顧成沂怔住,“我”他之前確實是不怎麼回沈梔消息的,她也像他現在問她一樣來找過他問為什麼,他那會兒怎麼回答的來著?他還記得自己當時不鹹不淡的語氣,他說:嫌我不回,你可以不發啊。
“而且那天在食堂,我聽見了,你說我不纏著你你真是謝天謝地了,可算清淨了。”沈梔才軟下來一點的表情又冷回去,眼睛漸漸黯淡,“你都這麼說了,你還想讓我怎麼回你,還像以前一樣當什麼都沒發生過麼?我沒你想的那麼賤。”
“如果你要和我說的就是這件事,那你不用說了,我不想回你的短信,也不想去看你打籃球。”沈梔抿緊了唇,眼神裡透出幾縷受傷的情緒,“以前我想去的時候你不同意,總是說我礙事,那現在我不想去了,以後也不會想去了。”
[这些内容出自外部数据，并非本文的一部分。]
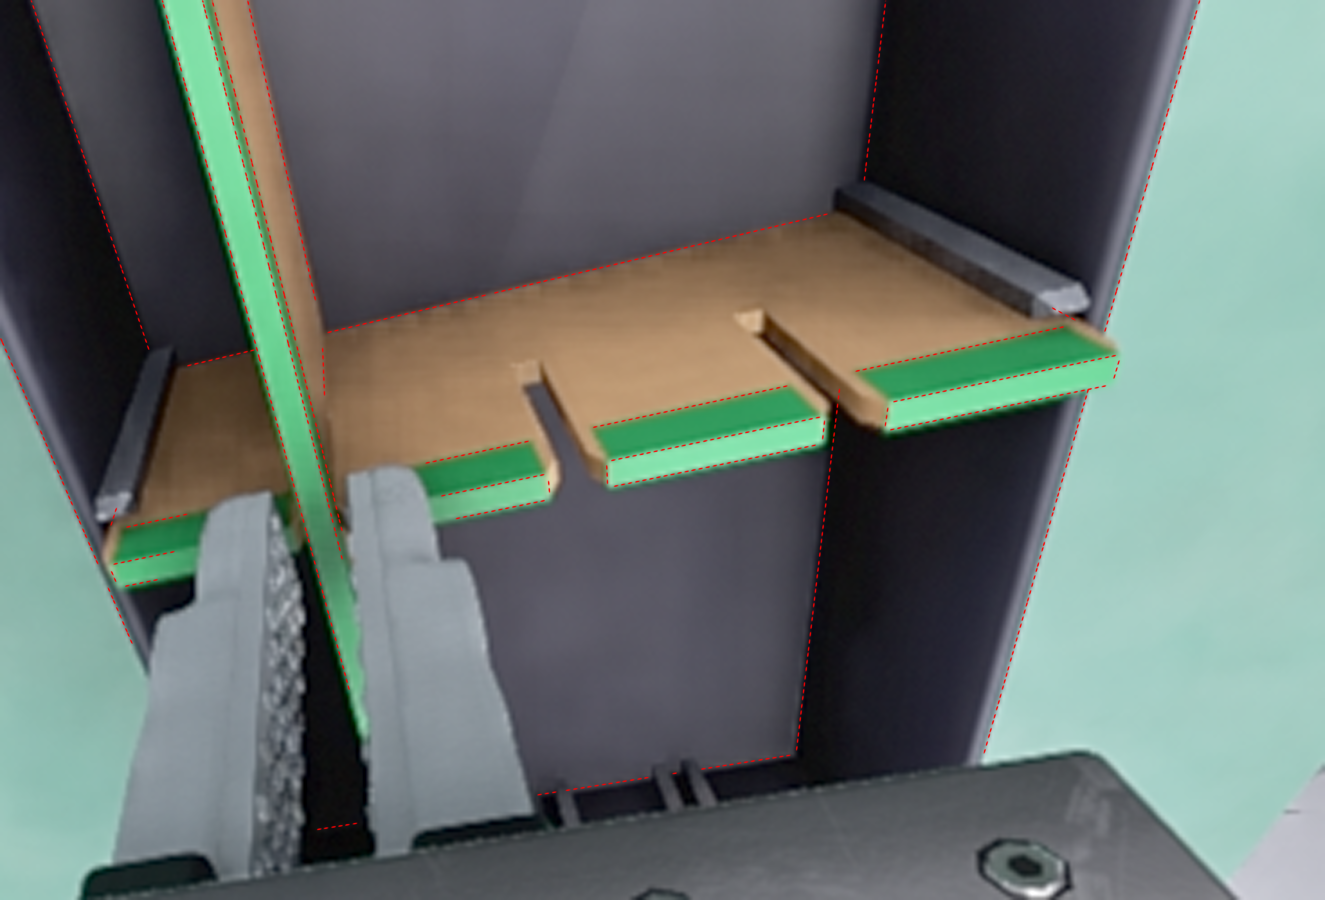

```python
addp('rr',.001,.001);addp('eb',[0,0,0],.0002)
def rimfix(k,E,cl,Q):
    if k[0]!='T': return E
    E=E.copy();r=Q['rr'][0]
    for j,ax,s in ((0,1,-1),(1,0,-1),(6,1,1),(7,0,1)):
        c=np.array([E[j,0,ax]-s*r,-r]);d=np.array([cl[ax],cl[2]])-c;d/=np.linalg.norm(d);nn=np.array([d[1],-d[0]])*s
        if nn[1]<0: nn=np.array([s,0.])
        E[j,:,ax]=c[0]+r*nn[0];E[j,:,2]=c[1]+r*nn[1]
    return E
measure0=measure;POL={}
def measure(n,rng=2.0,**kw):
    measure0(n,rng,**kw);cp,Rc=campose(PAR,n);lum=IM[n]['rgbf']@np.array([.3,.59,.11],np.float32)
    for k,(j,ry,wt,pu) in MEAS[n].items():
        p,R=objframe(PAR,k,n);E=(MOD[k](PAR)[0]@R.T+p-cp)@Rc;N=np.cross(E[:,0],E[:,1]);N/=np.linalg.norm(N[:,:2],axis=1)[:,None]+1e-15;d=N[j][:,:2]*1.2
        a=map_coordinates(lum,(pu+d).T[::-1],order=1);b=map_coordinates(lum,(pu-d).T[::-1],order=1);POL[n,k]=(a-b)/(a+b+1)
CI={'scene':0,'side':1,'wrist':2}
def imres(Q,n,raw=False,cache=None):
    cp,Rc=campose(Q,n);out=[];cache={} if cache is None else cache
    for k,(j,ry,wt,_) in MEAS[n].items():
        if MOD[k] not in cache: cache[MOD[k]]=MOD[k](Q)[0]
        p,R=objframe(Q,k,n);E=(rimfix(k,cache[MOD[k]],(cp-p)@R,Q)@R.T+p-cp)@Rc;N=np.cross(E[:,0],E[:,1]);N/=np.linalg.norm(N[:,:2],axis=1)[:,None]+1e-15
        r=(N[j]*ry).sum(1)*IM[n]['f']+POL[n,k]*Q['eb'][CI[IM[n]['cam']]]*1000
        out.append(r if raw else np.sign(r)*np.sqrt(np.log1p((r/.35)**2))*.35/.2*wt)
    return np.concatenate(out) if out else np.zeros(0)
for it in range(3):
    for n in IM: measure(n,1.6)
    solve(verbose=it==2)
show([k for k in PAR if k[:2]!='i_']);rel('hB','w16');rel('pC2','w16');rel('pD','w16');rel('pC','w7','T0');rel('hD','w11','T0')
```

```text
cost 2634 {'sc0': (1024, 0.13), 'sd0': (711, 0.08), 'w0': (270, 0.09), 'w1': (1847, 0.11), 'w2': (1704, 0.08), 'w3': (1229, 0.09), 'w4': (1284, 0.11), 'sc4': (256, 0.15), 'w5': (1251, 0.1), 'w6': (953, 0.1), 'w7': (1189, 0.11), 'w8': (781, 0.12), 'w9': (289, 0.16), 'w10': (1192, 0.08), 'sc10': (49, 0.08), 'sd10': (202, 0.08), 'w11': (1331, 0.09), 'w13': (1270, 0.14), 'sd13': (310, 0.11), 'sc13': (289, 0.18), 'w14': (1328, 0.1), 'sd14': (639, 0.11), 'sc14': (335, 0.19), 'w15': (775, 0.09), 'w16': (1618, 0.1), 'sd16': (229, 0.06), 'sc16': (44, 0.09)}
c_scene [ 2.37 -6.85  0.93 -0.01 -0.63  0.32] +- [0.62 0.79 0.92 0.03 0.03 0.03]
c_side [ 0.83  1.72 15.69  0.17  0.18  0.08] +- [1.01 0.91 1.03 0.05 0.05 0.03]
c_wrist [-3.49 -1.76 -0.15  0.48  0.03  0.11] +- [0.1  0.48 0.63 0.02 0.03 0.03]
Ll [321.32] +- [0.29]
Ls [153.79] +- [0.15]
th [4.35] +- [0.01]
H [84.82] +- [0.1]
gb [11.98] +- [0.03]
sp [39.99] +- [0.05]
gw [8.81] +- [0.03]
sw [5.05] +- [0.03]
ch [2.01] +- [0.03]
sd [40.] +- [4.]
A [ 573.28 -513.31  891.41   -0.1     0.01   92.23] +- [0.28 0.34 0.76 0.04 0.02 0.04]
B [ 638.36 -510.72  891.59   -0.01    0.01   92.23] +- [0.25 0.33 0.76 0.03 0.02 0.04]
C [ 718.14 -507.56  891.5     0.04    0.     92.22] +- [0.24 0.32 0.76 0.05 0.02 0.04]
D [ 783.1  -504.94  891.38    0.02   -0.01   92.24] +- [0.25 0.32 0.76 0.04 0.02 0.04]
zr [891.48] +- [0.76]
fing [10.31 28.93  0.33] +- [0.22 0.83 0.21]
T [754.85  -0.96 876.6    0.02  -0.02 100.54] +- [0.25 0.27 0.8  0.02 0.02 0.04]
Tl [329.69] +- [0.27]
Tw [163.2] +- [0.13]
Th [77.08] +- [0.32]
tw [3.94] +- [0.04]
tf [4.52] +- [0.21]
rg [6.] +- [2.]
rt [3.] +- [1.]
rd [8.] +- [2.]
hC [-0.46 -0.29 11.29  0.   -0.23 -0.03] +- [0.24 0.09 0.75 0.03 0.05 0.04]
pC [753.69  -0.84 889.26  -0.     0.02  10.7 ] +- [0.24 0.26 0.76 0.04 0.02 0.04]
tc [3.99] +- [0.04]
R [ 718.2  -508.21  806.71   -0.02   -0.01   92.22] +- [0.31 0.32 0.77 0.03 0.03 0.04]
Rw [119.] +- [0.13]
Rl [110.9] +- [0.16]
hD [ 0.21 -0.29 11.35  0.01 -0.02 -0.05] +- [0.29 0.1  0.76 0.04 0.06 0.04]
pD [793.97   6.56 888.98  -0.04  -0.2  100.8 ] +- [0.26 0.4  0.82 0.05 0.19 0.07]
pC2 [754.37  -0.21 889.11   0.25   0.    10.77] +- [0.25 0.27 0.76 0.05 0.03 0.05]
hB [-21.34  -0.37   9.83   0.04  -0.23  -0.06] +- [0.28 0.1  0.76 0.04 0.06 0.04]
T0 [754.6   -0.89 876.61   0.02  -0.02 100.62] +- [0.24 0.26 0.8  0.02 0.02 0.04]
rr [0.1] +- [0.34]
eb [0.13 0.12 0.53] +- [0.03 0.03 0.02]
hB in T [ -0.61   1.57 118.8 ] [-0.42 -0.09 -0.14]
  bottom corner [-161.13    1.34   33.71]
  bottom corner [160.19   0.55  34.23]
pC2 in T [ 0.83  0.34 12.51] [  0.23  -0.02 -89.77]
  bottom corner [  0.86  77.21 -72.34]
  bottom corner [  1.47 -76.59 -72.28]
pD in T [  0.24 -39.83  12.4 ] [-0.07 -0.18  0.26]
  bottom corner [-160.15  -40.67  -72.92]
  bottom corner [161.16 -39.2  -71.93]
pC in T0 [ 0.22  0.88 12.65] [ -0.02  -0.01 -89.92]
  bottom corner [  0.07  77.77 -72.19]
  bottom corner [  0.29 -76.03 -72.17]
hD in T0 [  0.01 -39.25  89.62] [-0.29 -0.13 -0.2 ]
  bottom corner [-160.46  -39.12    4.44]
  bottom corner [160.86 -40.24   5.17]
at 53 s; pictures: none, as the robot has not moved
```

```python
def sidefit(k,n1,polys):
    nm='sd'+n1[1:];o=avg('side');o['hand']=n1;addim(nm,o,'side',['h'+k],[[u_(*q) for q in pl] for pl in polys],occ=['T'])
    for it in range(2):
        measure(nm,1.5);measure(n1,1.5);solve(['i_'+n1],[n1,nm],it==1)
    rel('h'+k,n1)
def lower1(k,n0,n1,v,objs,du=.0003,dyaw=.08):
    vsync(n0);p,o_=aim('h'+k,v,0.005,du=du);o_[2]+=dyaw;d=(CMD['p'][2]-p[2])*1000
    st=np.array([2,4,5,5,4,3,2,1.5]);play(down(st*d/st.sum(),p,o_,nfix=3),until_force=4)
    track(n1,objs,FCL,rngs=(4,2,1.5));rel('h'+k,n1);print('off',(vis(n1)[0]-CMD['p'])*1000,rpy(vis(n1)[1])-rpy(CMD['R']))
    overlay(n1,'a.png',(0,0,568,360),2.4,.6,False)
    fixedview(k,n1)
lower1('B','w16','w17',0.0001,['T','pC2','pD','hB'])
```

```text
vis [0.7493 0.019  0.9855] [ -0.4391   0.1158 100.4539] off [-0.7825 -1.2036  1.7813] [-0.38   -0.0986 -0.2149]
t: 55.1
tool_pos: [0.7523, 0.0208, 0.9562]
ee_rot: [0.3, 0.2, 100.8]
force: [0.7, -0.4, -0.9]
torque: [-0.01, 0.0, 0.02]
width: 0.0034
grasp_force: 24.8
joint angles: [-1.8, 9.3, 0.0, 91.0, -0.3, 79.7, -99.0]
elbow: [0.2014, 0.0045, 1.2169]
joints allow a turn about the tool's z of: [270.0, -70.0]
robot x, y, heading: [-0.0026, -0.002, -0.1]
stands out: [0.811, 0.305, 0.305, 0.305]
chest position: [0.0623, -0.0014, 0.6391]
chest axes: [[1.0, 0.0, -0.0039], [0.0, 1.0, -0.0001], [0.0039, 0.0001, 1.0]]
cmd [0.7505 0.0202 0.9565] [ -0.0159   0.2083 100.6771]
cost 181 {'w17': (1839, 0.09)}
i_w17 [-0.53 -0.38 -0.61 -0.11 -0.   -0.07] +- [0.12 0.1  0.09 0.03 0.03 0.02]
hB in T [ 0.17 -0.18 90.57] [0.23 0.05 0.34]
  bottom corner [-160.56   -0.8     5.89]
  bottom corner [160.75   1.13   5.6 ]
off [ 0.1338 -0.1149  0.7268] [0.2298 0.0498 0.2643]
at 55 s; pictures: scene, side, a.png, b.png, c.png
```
顧成沂還想說什麼,沈梔已經轉身走了,他看不見她一轉過身就冷靜如常的眼神,隻看著她的背影漸行漸遠,心裡那種想要跟她解釋的感覺又一次不受控製地冒上來了。
真他媽的煩透了。
第二天考試的五門裡除了生物,沈梔十拿九穩準過及格線,和前一天的狀況截然相反,許娓娓從考場出來時人都要虛脫了,一副大病初愈的憔悴模樣,一見沈梔就痛苦道:“我這輩子都沒寫過這麼多字。”
沈梔扶住她讓她倚在自己肩膀上,摸摸她的頭順毛,“沒關係,都考完了,你不是上周就想要去網吧麼,晚上和胖子他們去玩一會吧。”
“玩不動了。”許娓娓虛弱的好像一根麵條,軟得沈梔都要扶不住了,她說:“我現在隻想吃個飯然後回去睡覺,再不睡一下我要猝死了。”
兩人吃了個戰鬥飯,許娓娓像縷魂兒一樣飄回宿舍睡覺了,沈梔坐公交回家。
她已經有很久沒有在這麼早的時候回去過了,夜幕下的晚高峰期,華燈初上,車輛川流不息,司機再怎麼凶猛公交也開不起來,在鬨市區裡晃晃蕩蕩,開一段停一段,沈梔趴在車窗邊上,看外麵萬家燈火,路過海邊的時候,風卷起浪花,冷冷的海水被吹起,飄進車窗沒關嚴的縫隙裡,落到沈梔臉上幾點,她腦海裡繃了一個月的那根弦,“啪”地一下就斷了,她突然就感覺到了累。